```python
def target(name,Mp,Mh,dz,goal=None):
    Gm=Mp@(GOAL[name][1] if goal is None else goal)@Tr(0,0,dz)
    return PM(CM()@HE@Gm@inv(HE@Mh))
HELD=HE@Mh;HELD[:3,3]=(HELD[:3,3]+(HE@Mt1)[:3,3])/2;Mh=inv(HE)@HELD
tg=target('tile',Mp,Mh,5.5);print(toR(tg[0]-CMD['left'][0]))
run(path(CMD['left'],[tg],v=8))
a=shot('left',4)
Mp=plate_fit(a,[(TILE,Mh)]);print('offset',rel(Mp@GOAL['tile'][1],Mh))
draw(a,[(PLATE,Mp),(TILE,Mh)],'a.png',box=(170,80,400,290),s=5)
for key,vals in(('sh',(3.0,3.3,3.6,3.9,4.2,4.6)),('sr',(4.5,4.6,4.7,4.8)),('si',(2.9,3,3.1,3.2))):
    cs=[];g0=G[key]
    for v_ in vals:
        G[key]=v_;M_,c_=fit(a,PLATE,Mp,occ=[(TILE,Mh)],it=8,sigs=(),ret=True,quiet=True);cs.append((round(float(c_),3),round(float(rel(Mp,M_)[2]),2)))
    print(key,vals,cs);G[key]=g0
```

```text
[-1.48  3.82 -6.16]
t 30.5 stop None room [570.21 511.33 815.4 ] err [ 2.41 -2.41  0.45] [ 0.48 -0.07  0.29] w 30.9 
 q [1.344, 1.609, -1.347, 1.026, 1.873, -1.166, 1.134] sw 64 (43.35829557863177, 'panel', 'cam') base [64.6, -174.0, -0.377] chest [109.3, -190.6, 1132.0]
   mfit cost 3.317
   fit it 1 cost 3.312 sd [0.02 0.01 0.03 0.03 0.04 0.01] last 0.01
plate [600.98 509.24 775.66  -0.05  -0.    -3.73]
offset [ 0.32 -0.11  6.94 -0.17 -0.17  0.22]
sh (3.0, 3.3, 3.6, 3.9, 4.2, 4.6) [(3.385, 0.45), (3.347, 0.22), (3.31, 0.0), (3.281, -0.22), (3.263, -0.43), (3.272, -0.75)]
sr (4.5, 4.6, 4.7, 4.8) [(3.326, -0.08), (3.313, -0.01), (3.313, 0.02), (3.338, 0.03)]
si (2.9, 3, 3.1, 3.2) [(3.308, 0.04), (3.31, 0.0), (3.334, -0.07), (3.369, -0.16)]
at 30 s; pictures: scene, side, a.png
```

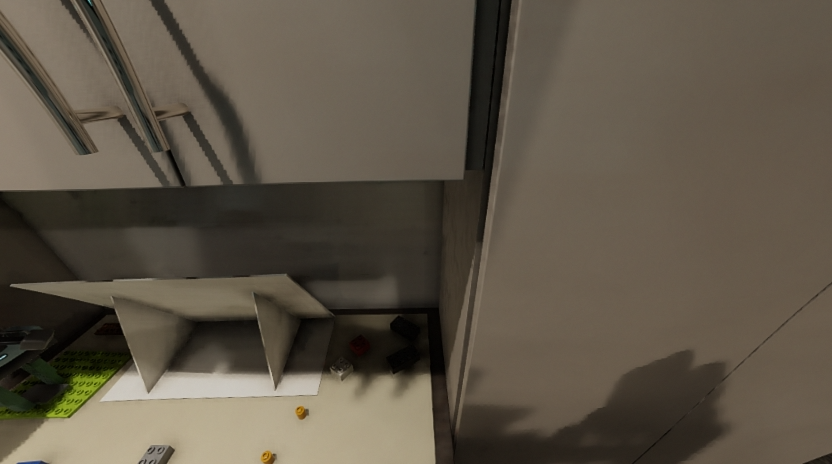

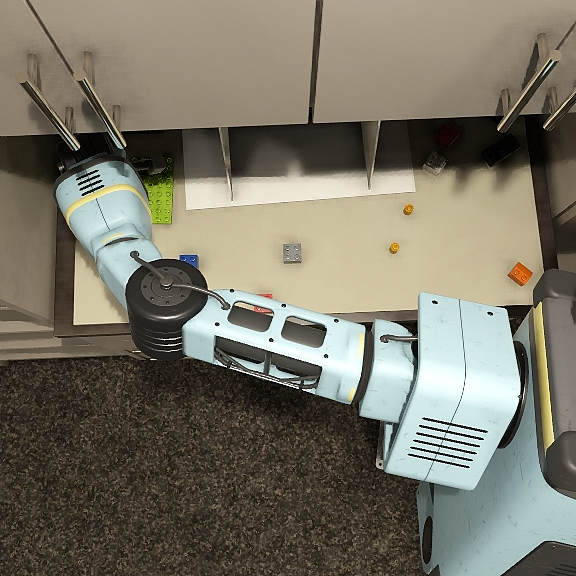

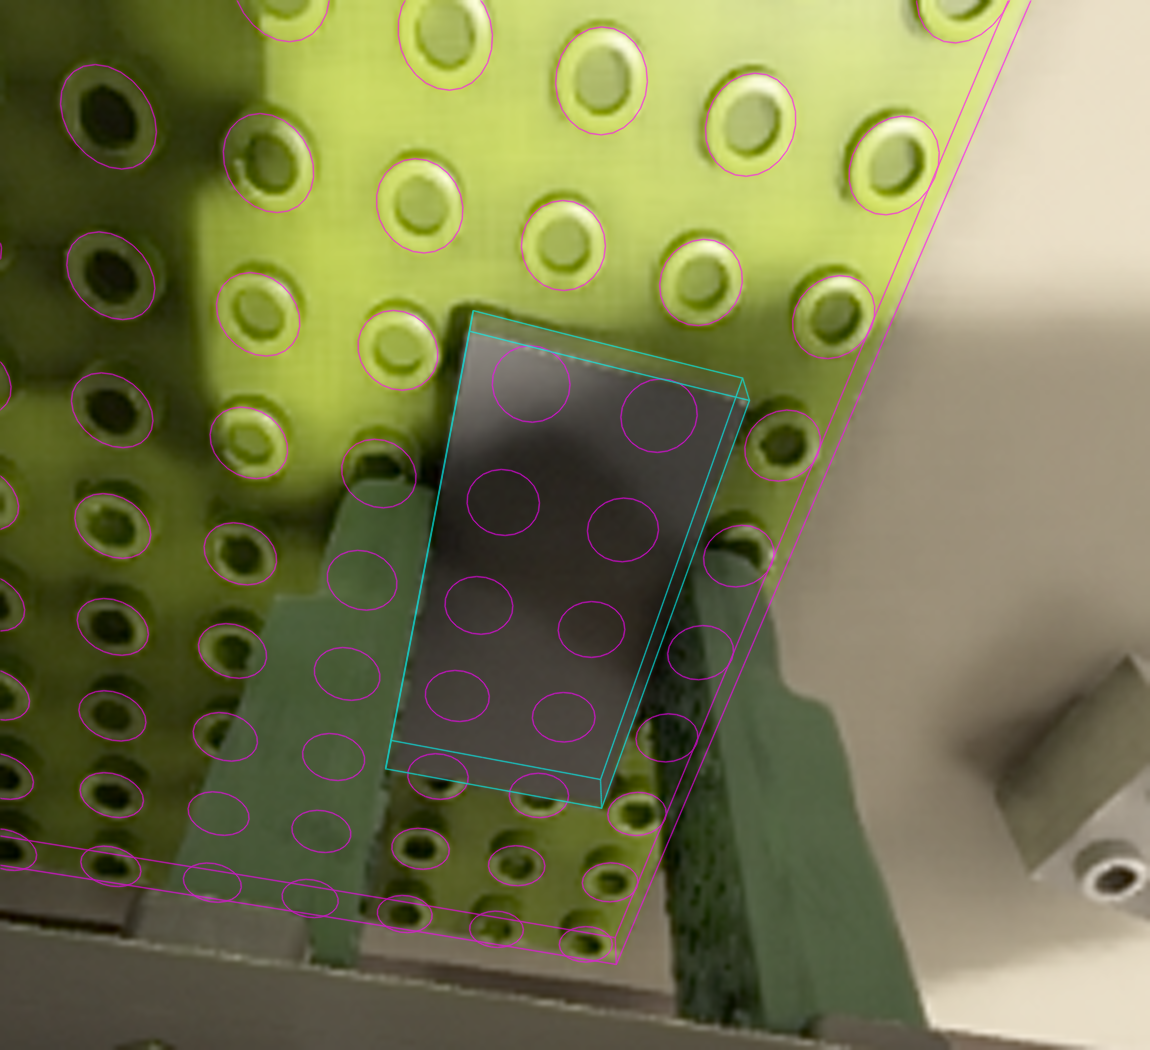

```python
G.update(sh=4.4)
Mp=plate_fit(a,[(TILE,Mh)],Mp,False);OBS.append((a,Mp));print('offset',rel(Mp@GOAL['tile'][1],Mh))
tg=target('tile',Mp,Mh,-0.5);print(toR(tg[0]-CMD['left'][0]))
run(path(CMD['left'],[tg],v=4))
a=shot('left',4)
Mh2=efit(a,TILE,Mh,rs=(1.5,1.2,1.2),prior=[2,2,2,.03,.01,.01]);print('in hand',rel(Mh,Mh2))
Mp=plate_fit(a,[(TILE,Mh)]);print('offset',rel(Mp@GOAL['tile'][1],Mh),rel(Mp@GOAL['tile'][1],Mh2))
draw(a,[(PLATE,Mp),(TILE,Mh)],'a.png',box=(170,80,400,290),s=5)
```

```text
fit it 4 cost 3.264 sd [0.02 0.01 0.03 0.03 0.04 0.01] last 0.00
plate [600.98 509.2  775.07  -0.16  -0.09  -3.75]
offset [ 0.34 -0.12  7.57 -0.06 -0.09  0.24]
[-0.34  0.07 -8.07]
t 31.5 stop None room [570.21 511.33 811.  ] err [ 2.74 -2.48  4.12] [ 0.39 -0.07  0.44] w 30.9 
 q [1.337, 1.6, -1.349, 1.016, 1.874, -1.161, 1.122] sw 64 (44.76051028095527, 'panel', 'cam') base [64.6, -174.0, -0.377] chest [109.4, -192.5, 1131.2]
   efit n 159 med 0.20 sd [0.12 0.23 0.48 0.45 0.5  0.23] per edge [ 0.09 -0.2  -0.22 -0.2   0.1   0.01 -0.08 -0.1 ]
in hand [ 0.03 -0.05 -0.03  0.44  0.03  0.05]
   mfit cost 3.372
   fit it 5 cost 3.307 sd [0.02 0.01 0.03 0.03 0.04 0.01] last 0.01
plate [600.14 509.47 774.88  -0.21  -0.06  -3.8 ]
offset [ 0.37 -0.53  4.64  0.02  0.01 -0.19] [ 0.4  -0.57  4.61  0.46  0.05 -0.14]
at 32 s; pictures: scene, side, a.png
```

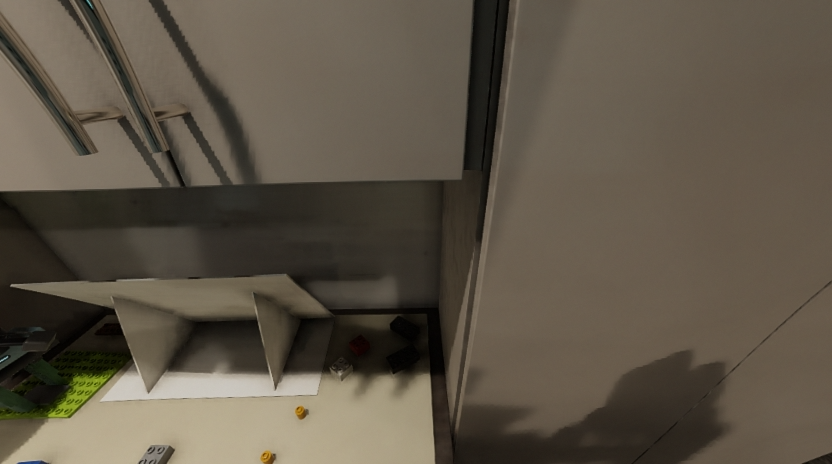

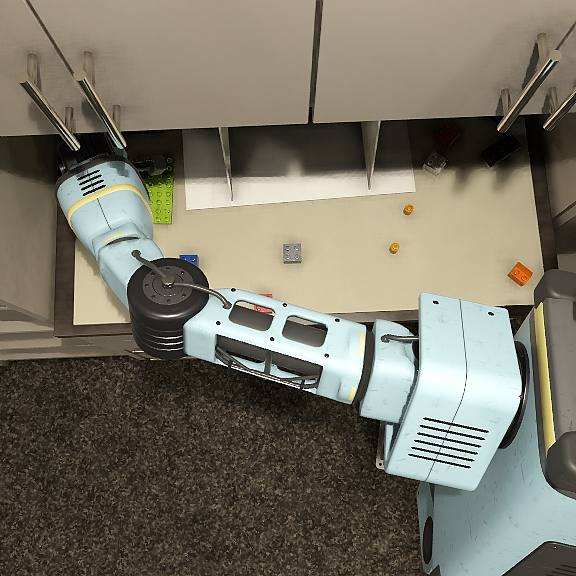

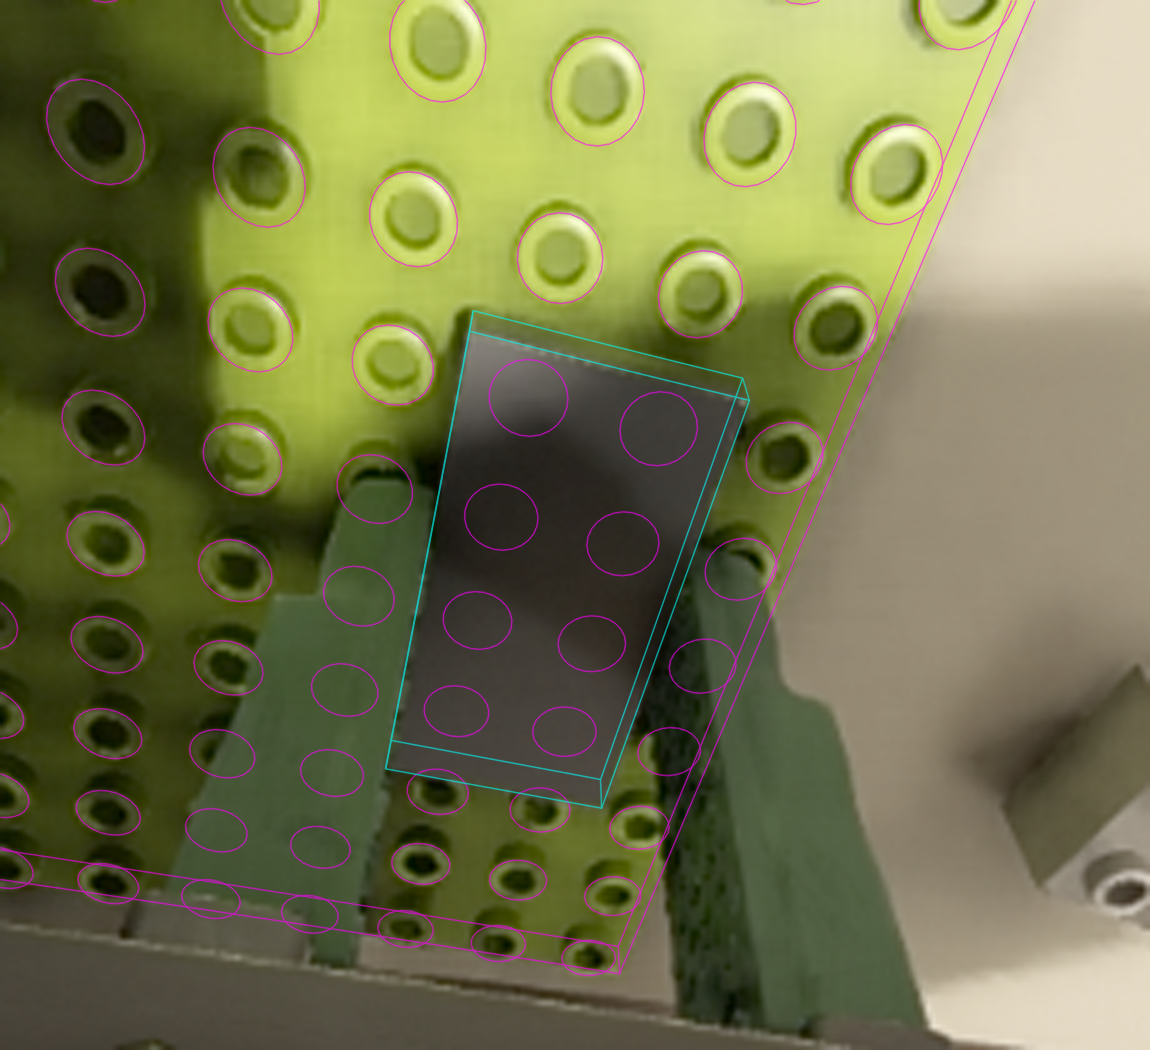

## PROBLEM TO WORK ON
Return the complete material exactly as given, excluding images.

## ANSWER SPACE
```python
def target(name,Mp,Mh,dz,goal=None):
    Gm=Mp@(GOAL[name][1] if goal is None else goal)@Tr(0,0,dz)
    return PM(CM()@HE@Gm@inv(HE@Mh))
HELD=HE@Mh;HELD[:3,3]=(HELD[:3,3]+(HE@Mt1)[:3,3])/2;Mh=inv(HE)@HELD
tg=target('tile',Mp,Mh,5.5);print(toR(tg[0]-CMD['left'][0]))
run(path(CMD['left'],[tg],v=8))
a=shot('left',4)
Mp=plate_fit(a,[(TILE,Mh)]);print('offset',rel(Mp@GOAL['tile'][1],Mh))
draw(a,[(PLATE,Mp),(TILE,Mh)],'a.png',box=(170,80,400,290),s=5)
for key,vals in(('sh',(3.0,3.3,3.6,3.9,4.2,4.6)),('sr',(4.5,4.6,4.7,4.8)),('si',(2.9,3,3.1,3.2))):
    cs=[];g0=G[key]
    for v_ in vals:
        G[key]=v_;M_,c_=fit(a,PLATE,Mp,occ=[(TILE,Mh)],it=8,sigs=(),ret=True,quiet=True);cs.append((round(float(c_),3),round(float(rel(Mp,M_)[2]),2)))
    print(key,vals,cs);G[key]=g0
```

```text
[-1.48  3.82 -6.16]
t 30.5 stop None room [570.21 511.33 815.4 ] err [ 2.41 -2.41  0.45] [ 0.48 -0.07  0.29] w 30.9 
 q [1.344, 1.609, -1.347, 1.026, 1.873, -1.166, 1.134] sw 64 (43.35829557863177, 'panel', 'cam') base [64.6, -174.0, -0.377] chest [109.3, -190.6, 1132.0]
   mfit cost 3.317
   fit it 1 cost 3.312 sd [0.02 0.01 0.03 0.03 0.04 0.01] last 0.01
plate [600.98 509.24 775.66  -0.05  -0.    -3.73]
offset [ 0.32 -0.11  6.94 -0.17 -0.17  0.22]
sh (3.0, 3.3, 3.6, 3.9, 4.2, 4.6) [(3.385, 0.45), (3.347, 0.22), (3.31, 0.0), (3.281, -0.22), (3.263, -0.43), (3.272, -0.75)]
sr (4.5, 4.6, 4.7, 4.8) [(3.326, -0.08), (3.313, -0.01), (3.313, 0.02), (3.338, 0.03)]
si (2.9, 3, 3.1, 3.2) [(3.308, 0.04), (3.31, 0.0), (3.334, -0.07), (3.369, -0.16)]
at 30 s; pictures: scene, side, a.png
```




```python
G.update(sh=4.4)
Mp=plate_fit(a,[(TILE,Mh)],Mp,False);OBS.append((a,Mp));print('offset',rel(Mp@GOAL['tile'][1],Mh))
tg=target('tile',Mp,Mh,-0.5);print(toR(tg[0]-CMD['left'][0]))
run(path(CMD['left'],[tg],v=4))
a=shot('left',4)
Mh2=efit(a,TILE,Mh,rs=(1.5,1.2,1.2),prior=[2,2,2,.03,.01,.01]);print('in hand',rel(Mh,Mh2))
Mp=plate_fit(a,[(TILE,Mh)]);print('offset',rel(Mp@GOAL['tile'][1],Mh),rel(Mp@GOAL['tile'][1],Mh2))
draw(a,[(PLATE,Mp),(TILE,Mh)],'a.png',box=(170,80,400,290),s=5)
```

```text
fit it 4 cost 3.264 sd [0.02 0.01 0.03 0.03 0.04 0.01] last 0.00
plate [600.98 509.2  775.07  -0.16  -0.09  -3.75]
offset [ 0.34 -0.12  7.57 -0.06 -0.09  0.24]
[-0.34  0.07 -8.07]
t 31.5 stop None room [570.21 511.33 811.  ] err [ 2.74 -2.48  4.12] [ 0.39 -0.07  0.44] w 30.9 
 q [1.337, 1.6, -1.349, 1.016, 1.874, -1.161, 1.122] sw 64 (44.76051028095527, 'panel', 'cam') base [64.6, -174.0, -0.377] chest [109.4, -192.5, 1131.2]
   efit n 159 med 0.20 sd [0.12 0.23 0.48 0.45 0.5  0.23] per edge [ 0.09 -0.2  -0.22 -0.2   0.1   0.01 -0.08 -0.1 ]
in hand [ 0.03 -0.05 -0.03  0.44  0.03  0.05]
   mfit cost 3.372
   fit it 5 cost 3.307 sd [0.02 0.01 0.03 0.03 0.04 0.01] last 0.01
plate [600.14 509.47 774.88  -0.21  -0.06  -3.8 ]
offset [ 0.37 -0.53  4.64  0.02  0.01 -0.19] [ 0.4  -0.57  4.61  0.46  0.05 -0.14]
at 32 s; pictures: scene, side, a.png
```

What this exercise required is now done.